Use tech to put customers first 

Tharp said what makes Elevate unique is its customer-centric focus. To that end, the company invests heavily in customer service, with the goal of resolving customer issues as quickly as possible. Calls are answered in “seconds, not minutes,” Tharp said.

One tool that helps Elevate improve the consumer lending experience online is cobrowsing. Elevate uses Acquire Cobrowse to guide customers on-screen and troubleshoot any issues. Cobrowsing, short for collaborative browsing, allows customer service agents to securely work with customers on the same webpage.

Mike, an Elevate Rise customer

Mike, an Elevate Rise customer, said the online application was easy to use and the process was streamlined. 

Cobrowsing helps Elevate serve customers who might need a little extra help with tech while providing valuable insight into their problems. 

“Customers have a broad range of technical skills and tools,” Tharp said. “It’s not uncommon to have issues of compatibility with our websites and app flows on our website working with different computers, operating systems, browsers, and browser versions. Cobrowsing helps us guide those customers through our applications. If they run into tech problems, we can see them with cobrowsing and help remediate them.”

Build features around customer data 

Part of being customer-first is understanding who your customers are, and making sure your product and services cater to them. 

In addition to conducting customer surveys, Elevate also convenes customer focus groups two to four times a year. The company invites a handful of customers to ask them what they like and dislike about the product and industry.

It doesn’t stop there, though. Elevate takes those insights and feeds them back to the product development team

“We put a lot of value in making sure that learned info cascades down the organization,” Tharp said. “We try to take those learnings and bring them back into the product.”

Often, this input directly informs new feature development. Like payment flexibility.
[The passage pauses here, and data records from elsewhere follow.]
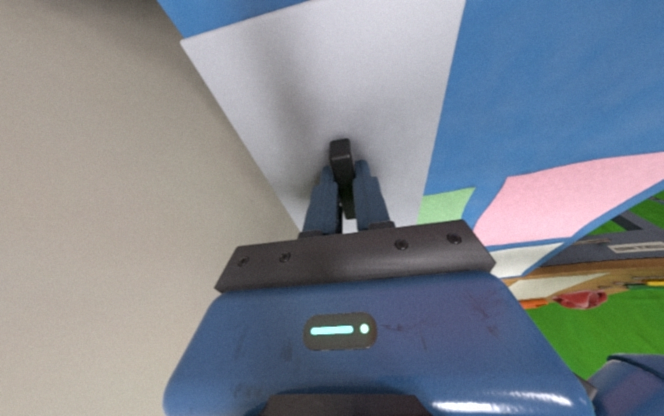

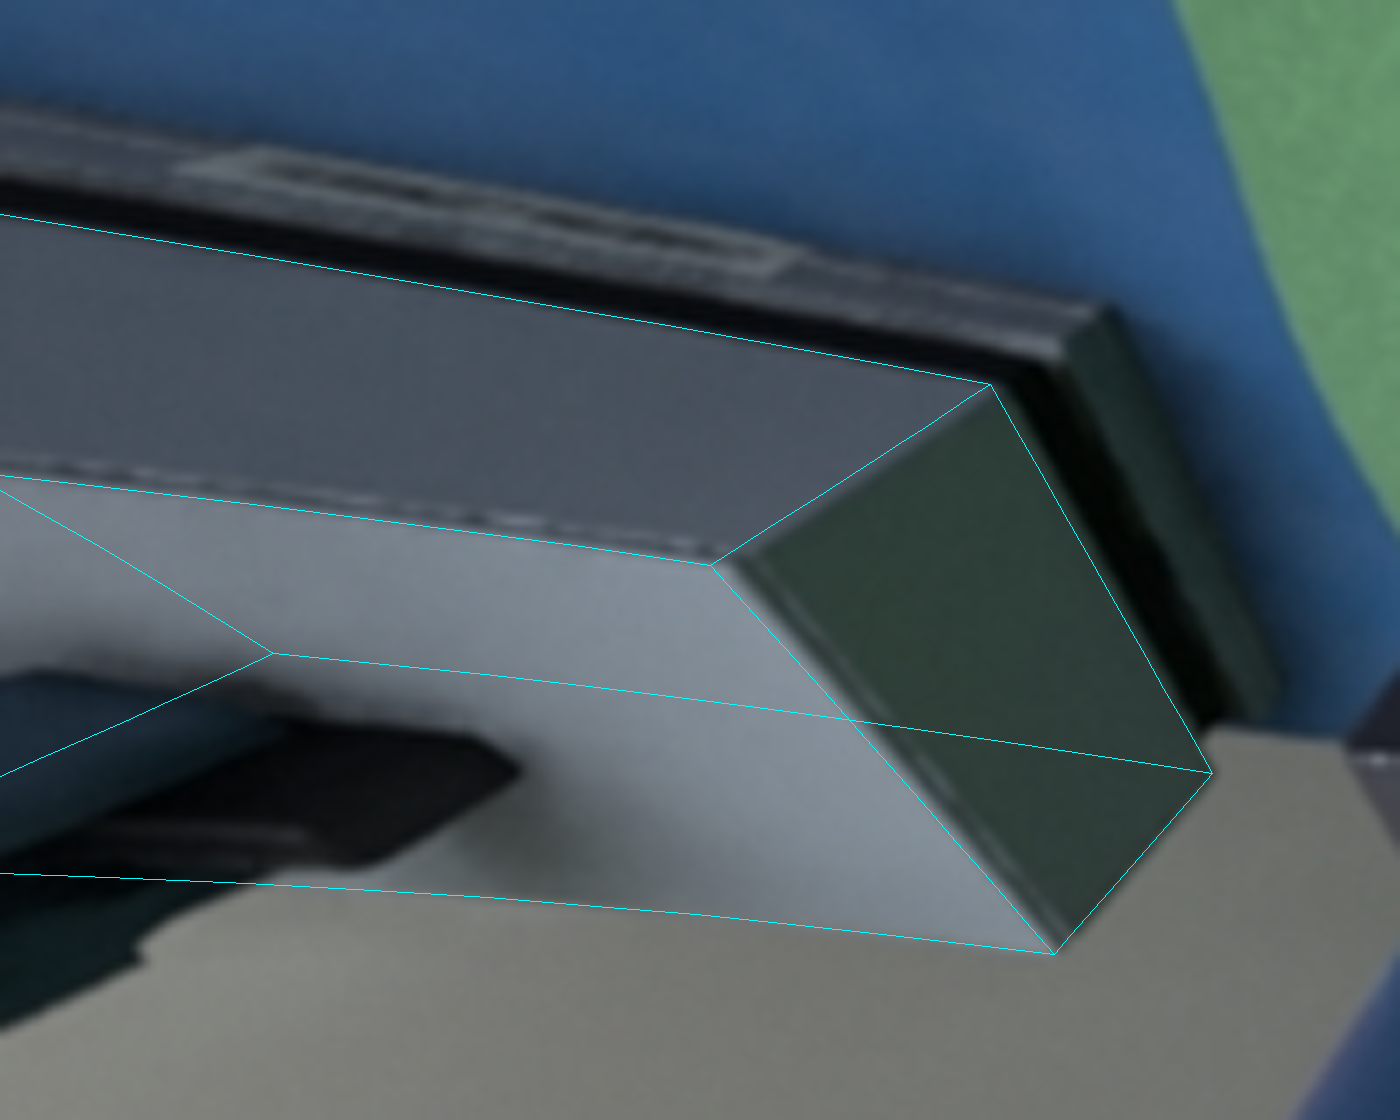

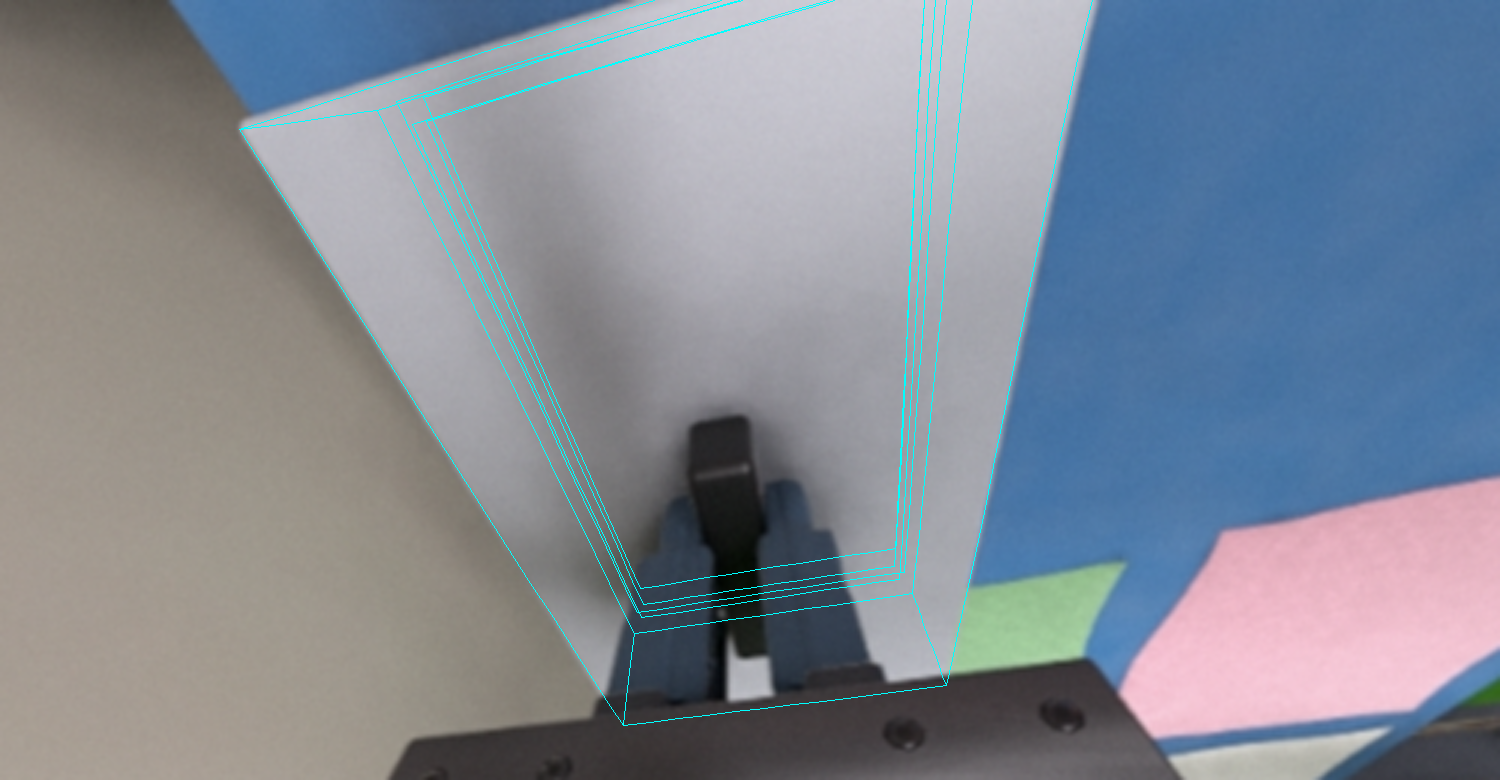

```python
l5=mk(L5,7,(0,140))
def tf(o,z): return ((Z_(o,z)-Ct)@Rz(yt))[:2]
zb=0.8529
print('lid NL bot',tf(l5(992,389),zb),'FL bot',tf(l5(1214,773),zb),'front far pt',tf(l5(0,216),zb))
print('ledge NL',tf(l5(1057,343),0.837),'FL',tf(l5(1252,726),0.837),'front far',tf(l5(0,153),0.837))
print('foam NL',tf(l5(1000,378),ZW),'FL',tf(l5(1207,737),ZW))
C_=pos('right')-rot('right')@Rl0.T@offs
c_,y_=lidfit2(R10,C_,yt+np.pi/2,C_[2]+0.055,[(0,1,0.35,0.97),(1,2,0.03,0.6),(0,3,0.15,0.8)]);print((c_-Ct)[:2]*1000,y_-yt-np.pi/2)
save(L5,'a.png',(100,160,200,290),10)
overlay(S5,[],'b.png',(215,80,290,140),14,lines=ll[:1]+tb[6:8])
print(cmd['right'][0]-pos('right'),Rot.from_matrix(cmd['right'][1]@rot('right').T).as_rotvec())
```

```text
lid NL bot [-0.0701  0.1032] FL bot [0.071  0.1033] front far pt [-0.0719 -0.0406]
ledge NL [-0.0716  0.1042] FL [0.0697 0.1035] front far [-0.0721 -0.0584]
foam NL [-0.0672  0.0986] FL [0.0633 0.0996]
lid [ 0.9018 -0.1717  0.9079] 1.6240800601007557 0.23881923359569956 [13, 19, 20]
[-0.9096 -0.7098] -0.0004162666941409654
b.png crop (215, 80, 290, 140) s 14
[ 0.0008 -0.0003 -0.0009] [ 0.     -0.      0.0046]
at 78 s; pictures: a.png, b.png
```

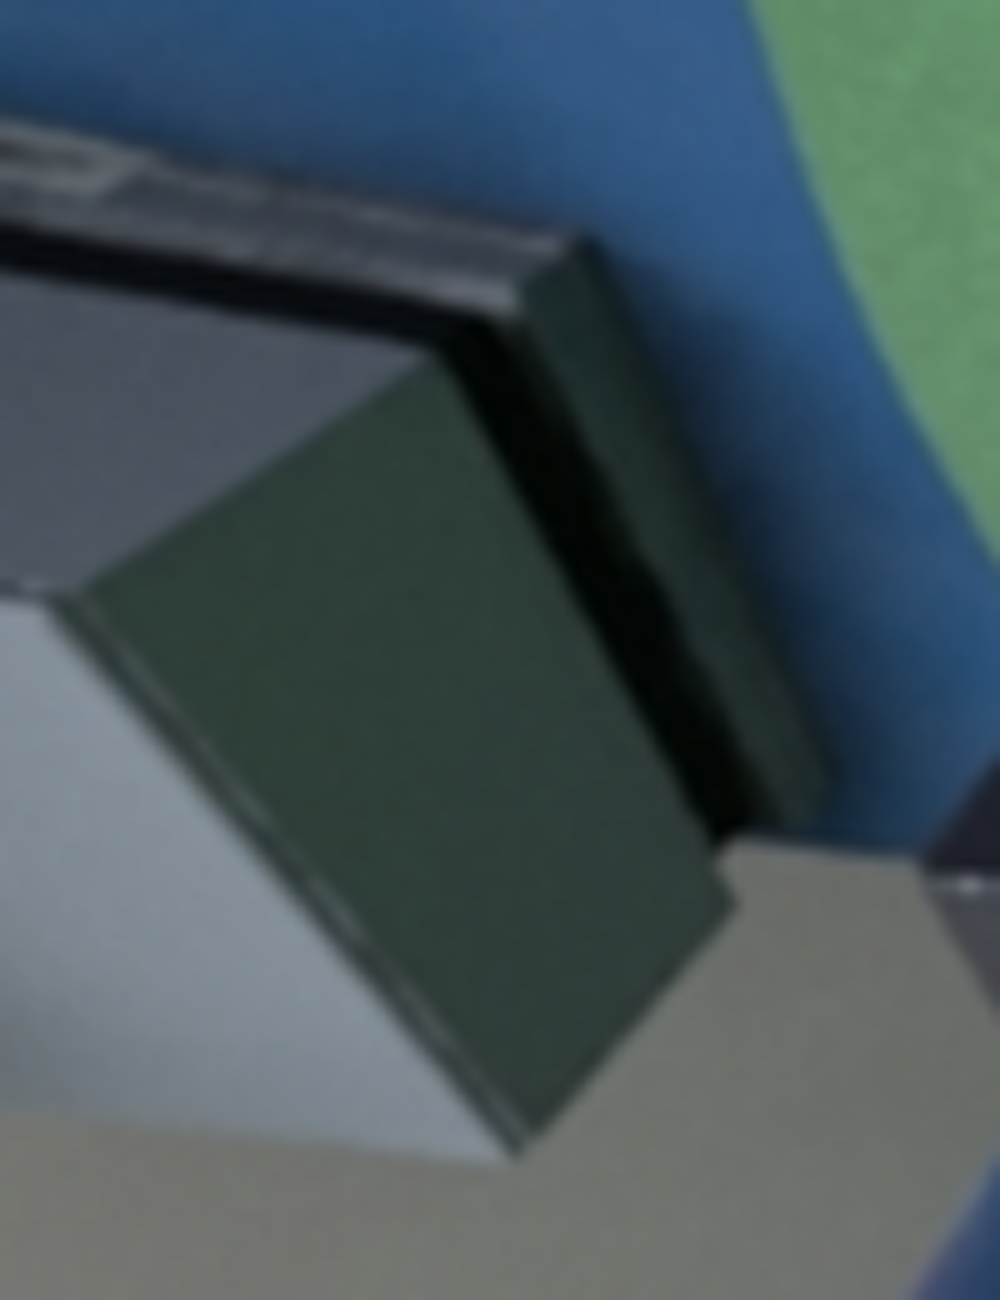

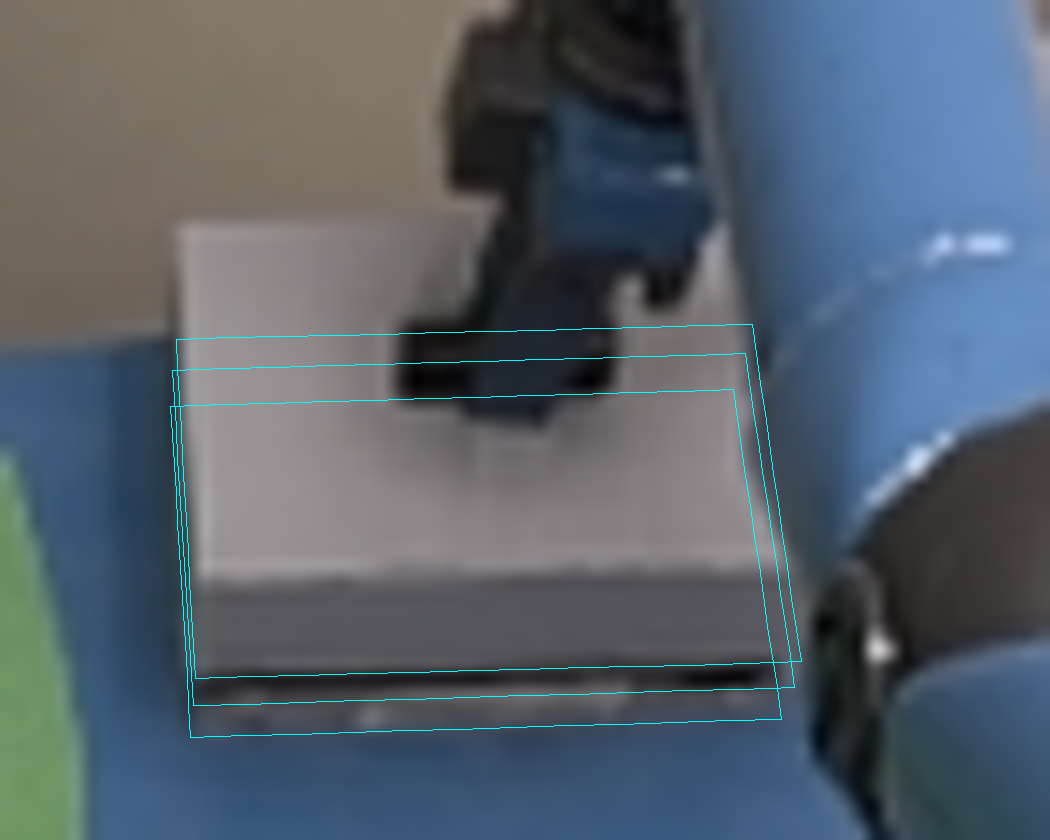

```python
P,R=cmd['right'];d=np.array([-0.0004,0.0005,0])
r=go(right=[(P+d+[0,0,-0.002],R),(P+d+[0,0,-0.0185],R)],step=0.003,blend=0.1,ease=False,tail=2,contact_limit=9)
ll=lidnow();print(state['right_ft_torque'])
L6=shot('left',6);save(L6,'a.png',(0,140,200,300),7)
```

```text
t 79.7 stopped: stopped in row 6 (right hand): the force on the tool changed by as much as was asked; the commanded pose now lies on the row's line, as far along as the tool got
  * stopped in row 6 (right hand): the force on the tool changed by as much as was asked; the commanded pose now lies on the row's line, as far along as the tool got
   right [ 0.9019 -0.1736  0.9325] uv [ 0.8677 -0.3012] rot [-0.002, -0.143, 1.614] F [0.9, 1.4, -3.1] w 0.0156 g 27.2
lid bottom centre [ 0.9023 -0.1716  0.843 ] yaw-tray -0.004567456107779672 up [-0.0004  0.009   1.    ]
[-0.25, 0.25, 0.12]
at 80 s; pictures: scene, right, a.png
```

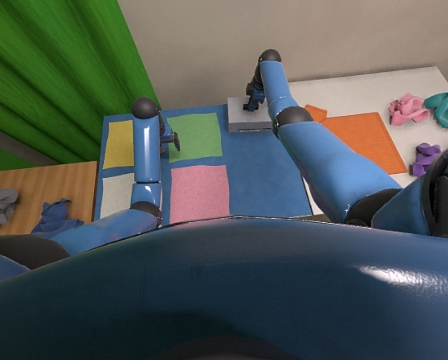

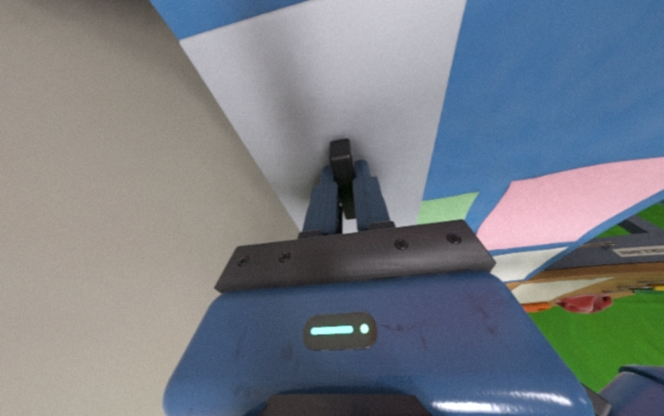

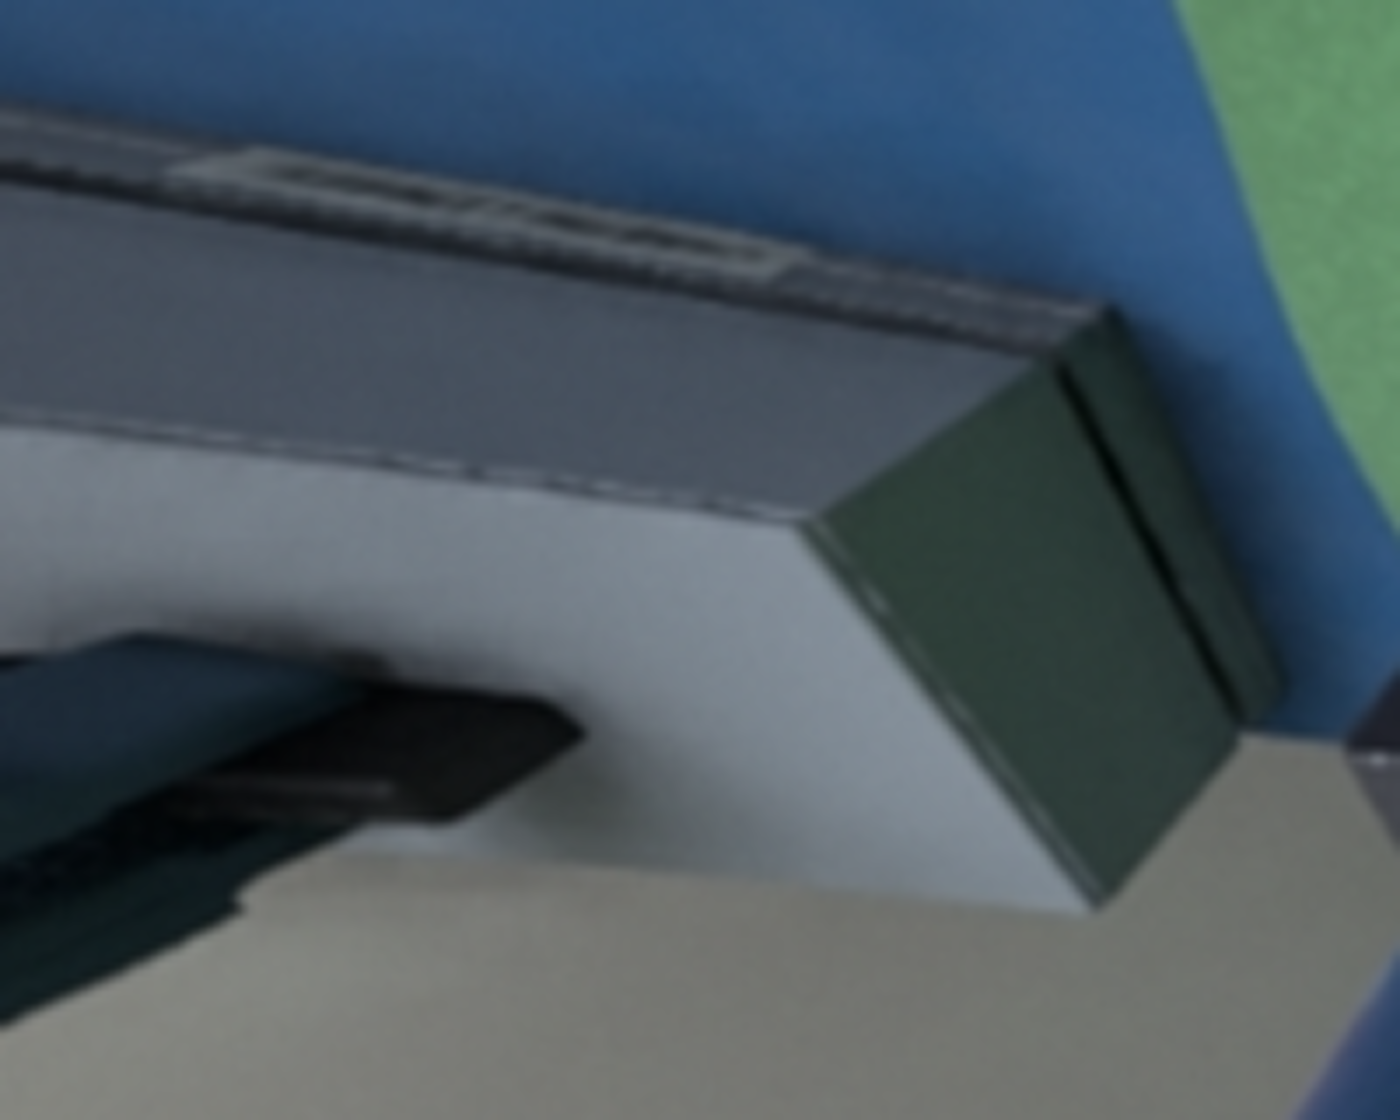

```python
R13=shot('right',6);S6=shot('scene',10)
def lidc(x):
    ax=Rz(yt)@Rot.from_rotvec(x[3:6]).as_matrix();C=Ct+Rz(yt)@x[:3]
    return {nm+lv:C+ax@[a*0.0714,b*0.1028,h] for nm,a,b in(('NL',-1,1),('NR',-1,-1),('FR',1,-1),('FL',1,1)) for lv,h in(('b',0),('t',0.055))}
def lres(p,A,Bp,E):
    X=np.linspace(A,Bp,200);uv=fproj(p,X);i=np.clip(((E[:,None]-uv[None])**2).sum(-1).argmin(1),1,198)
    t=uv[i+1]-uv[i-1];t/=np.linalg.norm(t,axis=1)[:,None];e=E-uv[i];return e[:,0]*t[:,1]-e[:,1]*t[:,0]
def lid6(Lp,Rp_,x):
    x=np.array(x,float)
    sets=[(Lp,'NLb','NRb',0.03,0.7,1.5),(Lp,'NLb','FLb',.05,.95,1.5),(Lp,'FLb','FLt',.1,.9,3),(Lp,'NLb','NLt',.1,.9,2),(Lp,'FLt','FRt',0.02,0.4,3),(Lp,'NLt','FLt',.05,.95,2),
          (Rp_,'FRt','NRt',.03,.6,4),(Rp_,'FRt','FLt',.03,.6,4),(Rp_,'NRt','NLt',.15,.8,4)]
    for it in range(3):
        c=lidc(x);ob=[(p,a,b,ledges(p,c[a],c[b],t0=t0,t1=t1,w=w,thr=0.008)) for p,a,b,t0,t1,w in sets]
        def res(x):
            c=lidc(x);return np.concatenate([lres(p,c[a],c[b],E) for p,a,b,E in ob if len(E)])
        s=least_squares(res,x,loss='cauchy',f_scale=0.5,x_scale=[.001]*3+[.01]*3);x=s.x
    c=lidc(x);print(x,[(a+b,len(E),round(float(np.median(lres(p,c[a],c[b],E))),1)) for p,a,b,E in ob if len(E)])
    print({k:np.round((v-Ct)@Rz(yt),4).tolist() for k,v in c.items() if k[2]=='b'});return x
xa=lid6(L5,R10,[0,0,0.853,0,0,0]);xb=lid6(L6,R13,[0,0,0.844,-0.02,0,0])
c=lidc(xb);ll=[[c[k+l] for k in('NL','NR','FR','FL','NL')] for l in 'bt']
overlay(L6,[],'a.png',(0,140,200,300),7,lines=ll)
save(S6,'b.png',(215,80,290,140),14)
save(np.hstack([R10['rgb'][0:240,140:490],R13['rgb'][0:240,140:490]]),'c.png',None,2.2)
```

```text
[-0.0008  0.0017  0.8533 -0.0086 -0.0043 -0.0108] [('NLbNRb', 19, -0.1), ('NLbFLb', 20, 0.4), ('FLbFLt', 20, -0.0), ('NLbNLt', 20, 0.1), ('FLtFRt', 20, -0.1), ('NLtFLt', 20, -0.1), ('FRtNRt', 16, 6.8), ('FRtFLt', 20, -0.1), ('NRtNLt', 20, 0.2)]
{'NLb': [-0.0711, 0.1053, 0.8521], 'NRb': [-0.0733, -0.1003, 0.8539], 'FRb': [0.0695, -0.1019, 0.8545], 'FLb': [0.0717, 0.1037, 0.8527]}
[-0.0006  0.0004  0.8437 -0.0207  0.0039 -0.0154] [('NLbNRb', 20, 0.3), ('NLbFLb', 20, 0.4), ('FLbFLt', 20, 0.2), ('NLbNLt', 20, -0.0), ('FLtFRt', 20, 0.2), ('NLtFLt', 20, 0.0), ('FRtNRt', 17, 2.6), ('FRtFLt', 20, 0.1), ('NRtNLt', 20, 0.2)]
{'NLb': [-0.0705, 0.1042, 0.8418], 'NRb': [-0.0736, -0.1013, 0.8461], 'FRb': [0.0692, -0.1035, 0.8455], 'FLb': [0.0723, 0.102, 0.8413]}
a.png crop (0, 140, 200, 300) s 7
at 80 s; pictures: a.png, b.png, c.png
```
Elevate customer survey data revealed that some borrowers had difficulty making payments on time because of changing jobs and payroll schedules. With a fixed loan repayment schedule, aligning payroll dates became cumbersome for consumers. “Customers want their payments aligned to their payroll dates because it means they have to do less cashflow calculating,” Tharp said.

Elevate responded by creating payment flexibility options. Consumers can now skip and move payments around, modify loan repayment schedules, and cap interest rates. The feature helps Elevate create a better consumer lending experience. “We track how many times they make changes. And we’ve seen an improvement in customer outcomes.” 

Create a culture where risks are accepted

Elevate’s secret sauce is its underwriting technology, which Tharp calls “near bulletproof.” It’s what allows Elevate to loan to a riskier demographic. 

But that’s not the only level of risk Elevate is comfortable with.

With a nimble team and an ambitious product roadmap, Elevate’s leadership prioritizes trying out new things. In addition to cobrowsing, on their list to try include robotics process automation, IVR, AI, desktop and workflow automation, and conversational AI chatbots.

“We have a fairly aggressive product roadmap and good controls in place to deliver good quality features,” Tharp said.

That appetite for risk comes from the top. And it seems to have benefitted Elevate’s business. It’s something Tharp is proud of.

“We’ve been able to be a successful company while at the same time driving down the interest rates fairly noticeably that we charge customers.”

Incremental innovation is still innovation

It can be intimidating to try to affect digital transformation in the financial services industry. Many companies must work around legacy systems and a big book of business that can feel untouchable. No one wants to rock the boat, after all.

However, improving digital customer experience begins with a few small steps, according to Tharp. 

“Don’t be scared of iterative change,” Tharp advised. “Change is scary.  You can do a lot with small changes. If you have a lot of small changes they can add up, and move the needle.”